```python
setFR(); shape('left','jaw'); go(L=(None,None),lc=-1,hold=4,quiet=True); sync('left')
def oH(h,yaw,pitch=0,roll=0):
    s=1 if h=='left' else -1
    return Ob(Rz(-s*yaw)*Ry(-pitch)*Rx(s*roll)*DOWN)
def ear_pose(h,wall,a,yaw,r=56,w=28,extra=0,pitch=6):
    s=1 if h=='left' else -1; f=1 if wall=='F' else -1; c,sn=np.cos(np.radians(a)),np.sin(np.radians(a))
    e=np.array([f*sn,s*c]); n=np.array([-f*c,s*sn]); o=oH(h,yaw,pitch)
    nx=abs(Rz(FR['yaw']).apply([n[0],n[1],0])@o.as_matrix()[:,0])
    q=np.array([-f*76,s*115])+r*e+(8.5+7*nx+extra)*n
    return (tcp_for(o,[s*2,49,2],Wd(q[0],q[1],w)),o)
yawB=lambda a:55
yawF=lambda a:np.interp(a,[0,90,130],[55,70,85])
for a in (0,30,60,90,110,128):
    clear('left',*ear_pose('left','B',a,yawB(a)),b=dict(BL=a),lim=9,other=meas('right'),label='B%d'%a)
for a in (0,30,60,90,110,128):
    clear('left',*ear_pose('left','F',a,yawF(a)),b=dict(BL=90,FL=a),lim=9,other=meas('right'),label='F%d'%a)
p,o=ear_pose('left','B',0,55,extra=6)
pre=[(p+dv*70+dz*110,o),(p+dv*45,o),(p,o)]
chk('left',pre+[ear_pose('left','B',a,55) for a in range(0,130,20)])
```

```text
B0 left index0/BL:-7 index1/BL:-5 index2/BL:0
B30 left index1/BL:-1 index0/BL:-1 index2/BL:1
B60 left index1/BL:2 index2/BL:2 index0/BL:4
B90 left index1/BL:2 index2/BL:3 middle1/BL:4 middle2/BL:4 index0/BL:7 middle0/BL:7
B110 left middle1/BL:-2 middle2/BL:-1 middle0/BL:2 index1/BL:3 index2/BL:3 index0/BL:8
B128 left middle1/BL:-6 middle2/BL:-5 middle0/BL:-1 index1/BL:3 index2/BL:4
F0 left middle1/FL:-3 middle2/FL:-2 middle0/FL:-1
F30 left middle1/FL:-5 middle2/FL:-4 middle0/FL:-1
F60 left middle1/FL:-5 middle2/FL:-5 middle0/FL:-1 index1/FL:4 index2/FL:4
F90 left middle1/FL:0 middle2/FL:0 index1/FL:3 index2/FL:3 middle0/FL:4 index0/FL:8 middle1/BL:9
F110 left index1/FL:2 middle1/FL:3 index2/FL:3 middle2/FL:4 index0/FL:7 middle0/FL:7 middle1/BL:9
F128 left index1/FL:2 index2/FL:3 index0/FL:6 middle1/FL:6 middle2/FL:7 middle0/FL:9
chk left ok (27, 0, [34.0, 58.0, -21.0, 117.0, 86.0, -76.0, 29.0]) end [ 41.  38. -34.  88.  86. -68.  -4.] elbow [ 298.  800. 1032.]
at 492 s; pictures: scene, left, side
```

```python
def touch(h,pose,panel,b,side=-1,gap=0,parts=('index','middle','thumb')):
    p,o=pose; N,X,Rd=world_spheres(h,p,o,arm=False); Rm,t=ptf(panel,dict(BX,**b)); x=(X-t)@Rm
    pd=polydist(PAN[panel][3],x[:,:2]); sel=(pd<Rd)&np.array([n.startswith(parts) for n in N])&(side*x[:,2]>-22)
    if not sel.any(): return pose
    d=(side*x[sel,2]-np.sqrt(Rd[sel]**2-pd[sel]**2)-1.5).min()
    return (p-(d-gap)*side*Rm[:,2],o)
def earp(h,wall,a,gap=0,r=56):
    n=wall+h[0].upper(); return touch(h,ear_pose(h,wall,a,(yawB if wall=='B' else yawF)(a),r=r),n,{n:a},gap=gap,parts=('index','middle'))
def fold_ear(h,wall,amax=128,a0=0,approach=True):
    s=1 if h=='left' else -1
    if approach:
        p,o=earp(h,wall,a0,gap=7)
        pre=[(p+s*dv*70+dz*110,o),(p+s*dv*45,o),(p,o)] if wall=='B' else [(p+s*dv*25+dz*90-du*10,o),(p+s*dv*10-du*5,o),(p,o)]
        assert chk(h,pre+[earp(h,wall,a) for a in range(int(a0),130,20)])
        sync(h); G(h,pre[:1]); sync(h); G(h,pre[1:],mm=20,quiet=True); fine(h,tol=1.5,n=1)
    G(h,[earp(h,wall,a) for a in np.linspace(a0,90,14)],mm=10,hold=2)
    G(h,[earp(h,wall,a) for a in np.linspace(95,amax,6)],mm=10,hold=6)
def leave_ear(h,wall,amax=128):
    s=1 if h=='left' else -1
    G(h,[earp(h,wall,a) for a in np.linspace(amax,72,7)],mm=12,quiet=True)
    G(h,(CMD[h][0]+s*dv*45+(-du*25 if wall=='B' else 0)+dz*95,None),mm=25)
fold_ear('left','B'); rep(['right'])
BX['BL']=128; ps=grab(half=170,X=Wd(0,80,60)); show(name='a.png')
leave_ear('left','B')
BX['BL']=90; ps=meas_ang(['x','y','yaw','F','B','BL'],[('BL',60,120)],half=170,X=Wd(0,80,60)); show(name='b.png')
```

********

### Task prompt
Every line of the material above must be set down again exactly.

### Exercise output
```python
setFR(); shape('left','jaw'); go(L=(None,None),lc=-1,hold=4,quiet=True); sync('left')
def oH(h,yaw,pitch=0,roll=0):
    s=1 if h=='left' else -1
    return Ob(Rz(-s*yaw)*Ry(-pitch)*Rx(s*roll)*DOWN)
def ear_pose(h,wall,a,yaw,r=56,w=28,extra=0,pitch=6):
    s=1 if h=='left' else -1; f=1 if wall=='F' else -1; c,sn=np.cos(np.radians(a)),np.sin(np.radians(a))
    e=np.array([f*sn,s*c]); n=np.array([-f*c,s*sn]); o=oH(h,yaw,pitch)
    nx=abs(Rz(FR['yaw']).apply([n[0],n[1],0])@o.as_matrix()[:,0])
    q=np.array([-f*76,s*115])+r*e+(8.5+7*nx+extra)*n
    return (tcp_for(o,[s*2,49,2],Wd(q[0],q[1],w)),o)
yawB=lambda a:55
yawF=lambda a:np.interp(a,[0,90,130],[55,70,85])
for a in (0,30,60,90,110,128):
    clear('left',*ear_pose('left','B',a,yawB(a)),b=dict(BL=a),lim=9,other=meas('right'),label='B%d'%a)
for a in (0,30,60,90,110,128):
    clear('left',*ear_pose('left','F',a,yawF(a)),b=dict(BL=90,FL=a),lim=9,other=meas('right'),label='F%d'%a)
p,o=ear_pose('left','B',0,55,extra=6)
pre=[(p+dv*70+dz*110,o),(p+dv*45,o),(p,o)]
chk('left',pre+[ear_pose('left','B',a,55) for a in range(0,130,20)])
```

```text
B0 left index0/BL:-7 index1/BL:-5 index2/BL:0
B30 left index1/BL:-1 index0/BL:-1 index2/BL:1
B60 left index1/BL:2 index2/BL:2 index0/BL:4
B90 left index1/BL:2 index2/BL:3 middle1/BL:4 middle2/BL:4 index0/BL:7 middle0/BL:7
B110 left middle1/BL:-2 middle2/BL:-1 middle0/BL:2 index1/BL:3 index2/BL:3 index0/BL:8
B128 left middle1/BL:-6 middle2/BL:-5 middle0/BL:-1 index1/BL:3 index2/BL:4
F0 left middle1/FL:-3 middle2/FL:-2 middle0/FL:-1
F30 left middle1/FL:-5 middle2/FL:-4 middle0/FL:-1
F60 left middle1/FL:-5 middle2/FL:-5 middle0/FL:-1 index1/FL:4 index2/FL:4
F90 left middle1/FL:0 middle2/FL:0 index1/FL:3 index2/FL:3 middle0/FL:4 index0/FL:8 middle1/BL:9
F110 left index1/FL:2 middle1/FL:3 index2/FL:3 middle2/FL:4 index0/FL:7 middle0/FL:7 middle1/BL:9
F128 left index1/FL:2 index2/FL:3 index0/FL:6 middle1/FL:6 middle2/FL:7 middle0/FL:9
chk left ok (27, 0, [34.0, 58.0, -21.0, 117.0, 86.0, -76.0, 29.0]) end [ 41.  38. -34.  88.  86. -68.  -4.] elbow [ 298.  800. 1032.]
at 492 s; pictures: scene, left, side
```

```python
def touch(h,pose,panel,b,side=-1,gap=0,parts=('index','middle','thumb')):
    p,o=pose; N,X,Rd=world_spheres(h,p,o,arm=False); Rm,t=ptf(panel,dict(BX,**b)); x=(X-t)@Rm
    pd=polydist(PAN[panel][3],x[:,:2]); sel=(pd<Rd)&np.array([n.startswith(parts) for n in N])&(side*x[:,2]>-22)
    if not sel.any(): return pose
    d=(side*x[sel,2]-np.sqrt(Rd[sel]**2-pd[sel]**2)-1.5).min()
    return (p-(d-gap)*side*Rm[:,2],o)
def earp(h,wall,a,gap=0,r=56):
    n=wall+h[0].upper(); return touch(h,ear_pose(h,wall,a,(yawB if wall=='B' else yawF)(a),r=r),n,{n:a},gap=gap,parts=('index','middle'))
def fold_ear(h,wall,amax=128,a0=0,approach=True):
    s=1 if h=='left' else -1
    if approach:
        p,o=earp(h,wall,a0,gap=7)
        pre=[(p+s*dv*70+dz*110,o),(p+s*dv*45,o),(p,o)] if wall=='B' else [(p+s*dv*25+dz*90-du*10,o),(p+s*dv*10-du*5,o),(p,o)]
        assert chk(h,pre+[earp(h,wall,a) for a in range(int(a0),130,20)])
        sync(h); G(h,pre[:1]); sync(h); G(h,pre[1:],mm=20,quiet=True); fine(h,tol=1.5,n=1)
    G(h,[earp(h,wall,a) for a in np.linspace(a0,90,14)],mm=10,hold=2)
    G(h,[earp(h,wall,a) for a in np.linspace(95,amax,6)],mm=10,hold=6)
def leave_ear(h,wall,amax=128):
    s=1 if h=='left' else -1
    G(h,[earp(h,wall,a) for a in np.linspace(amax,72,7)],mm=12,quiet=True)
    G(h,(CMD[h][0]+s*dv*45+(-du*25 if wall=='B' else 0)+dz*95,None),mm=25)
fold_ear('left','B'); rep(['right'])
BX['BL']=128; ps=grab(half=170,X=Wd(0,80,60)); show(name='a.png')
leave_ear('left','B')
BX['BL']=90; ps=meas_ang(['x','y','yaw','F','B','BL'],[('BL',60,120)],half=170,X=Wd(0,80,60)); show(name='b.png')
```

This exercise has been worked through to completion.